As light passes from water into air the critical angle may be exceeded and total internal reflection may occur - Leaving Cert Physics - Question c - 2019

To find the area of the circular disc of light seen by the diver, we first need to determine the radius of the circle formed at the water's surface.

Using Snell's law: $n = \frac{1}{\sin \theta_c}$ where $n$ is the refractive index of water (1.33). We can find the critical angle ( \theta_c ): $\theta_c = \sin^{-1}\left(\frac{1}{1.33}\right) \approx 48.8^{\circ}$

Next, we calculate the radius ( r ) of the circle at the water's surface using the tangent function: $r = h \tan \theta$ where ( h = 12 ) m (depth of the diver) and ( \theta = 48.8^{\circ} ).

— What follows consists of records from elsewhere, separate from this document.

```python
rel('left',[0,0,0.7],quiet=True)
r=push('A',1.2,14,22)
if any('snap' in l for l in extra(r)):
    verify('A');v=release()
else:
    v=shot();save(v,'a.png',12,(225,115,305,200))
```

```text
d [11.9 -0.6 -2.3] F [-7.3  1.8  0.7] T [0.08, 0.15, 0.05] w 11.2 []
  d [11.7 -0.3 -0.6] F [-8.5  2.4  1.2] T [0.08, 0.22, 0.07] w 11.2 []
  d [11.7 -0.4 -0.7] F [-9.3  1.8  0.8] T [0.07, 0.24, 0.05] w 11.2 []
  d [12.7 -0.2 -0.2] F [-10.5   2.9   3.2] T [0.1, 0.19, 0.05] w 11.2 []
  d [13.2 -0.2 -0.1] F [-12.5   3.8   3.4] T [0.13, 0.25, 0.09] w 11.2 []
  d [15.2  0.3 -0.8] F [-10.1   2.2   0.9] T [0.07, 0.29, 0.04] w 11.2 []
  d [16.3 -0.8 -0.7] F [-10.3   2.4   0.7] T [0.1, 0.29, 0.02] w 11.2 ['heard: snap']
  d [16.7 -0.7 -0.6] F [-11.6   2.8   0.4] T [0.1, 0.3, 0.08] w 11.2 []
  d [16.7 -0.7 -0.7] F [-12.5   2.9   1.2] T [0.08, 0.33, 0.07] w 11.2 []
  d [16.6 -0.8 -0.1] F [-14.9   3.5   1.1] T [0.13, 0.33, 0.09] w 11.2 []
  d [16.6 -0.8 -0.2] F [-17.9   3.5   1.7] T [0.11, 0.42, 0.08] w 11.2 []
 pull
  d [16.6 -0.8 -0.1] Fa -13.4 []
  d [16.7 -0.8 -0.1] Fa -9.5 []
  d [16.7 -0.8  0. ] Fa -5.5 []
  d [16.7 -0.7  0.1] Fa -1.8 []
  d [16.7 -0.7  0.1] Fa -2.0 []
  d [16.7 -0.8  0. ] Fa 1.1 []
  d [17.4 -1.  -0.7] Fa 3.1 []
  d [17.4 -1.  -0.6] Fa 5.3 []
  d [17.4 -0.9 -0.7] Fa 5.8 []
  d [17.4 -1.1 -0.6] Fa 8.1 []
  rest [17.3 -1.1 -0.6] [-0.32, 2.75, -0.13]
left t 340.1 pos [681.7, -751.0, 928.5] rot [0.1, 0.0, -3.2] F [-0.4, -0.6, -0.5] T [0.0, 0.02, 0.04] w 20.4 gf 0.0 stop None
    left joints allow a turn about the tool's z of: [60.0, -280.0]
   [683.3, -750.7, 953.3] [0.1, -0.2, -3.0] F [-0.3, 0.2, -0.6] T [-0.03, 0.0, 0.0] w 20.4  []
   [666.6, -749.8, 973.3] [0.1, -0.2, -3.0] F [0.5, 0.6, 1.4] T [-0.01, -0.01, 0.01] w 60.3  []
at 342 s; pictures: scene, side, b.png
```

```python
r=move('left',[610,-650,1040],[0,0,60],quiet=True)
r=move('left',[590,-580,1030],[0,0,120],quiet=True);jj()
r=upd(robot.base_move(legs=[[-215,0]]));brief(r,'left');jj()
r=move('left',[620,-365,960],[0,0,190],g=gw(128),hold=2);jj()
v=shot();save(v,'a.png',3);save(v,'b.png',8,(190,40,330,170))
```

Calculating gives: $\tan(48.8^{\circ}) = \frac{r}{12}$ Thus, $r \approx 12 \tan(48.8^{\circ}) \approx 13.7$ m.

Now, the area ( A ) of the disc can be calculated using the formula: $A = \pi r^2 \approx \pi (13.7)^2 \approx 590$ m^2.

When viewed from outside the pool, the diver appears at a different depth due to the effects of refraction. Light rays emanating from the diver bend as they travel from the water (denser medium) to air (less dense medium). This bending of light makes the diver appear closer to the surface than they actually are.

• Correct refracted ray: Draw the incident ray coming from the diver hitting the water surface, showing the angle of incidence and then bending away towards the observer.
• Correct position of image: Indicate the position of the diver below the actual depth of 12 m, showing how the observer perceives them closer to the surface.

In constructing the diagram, label all relevant angles, the critical angle, the position of the diver, and the direction of the refracted ray.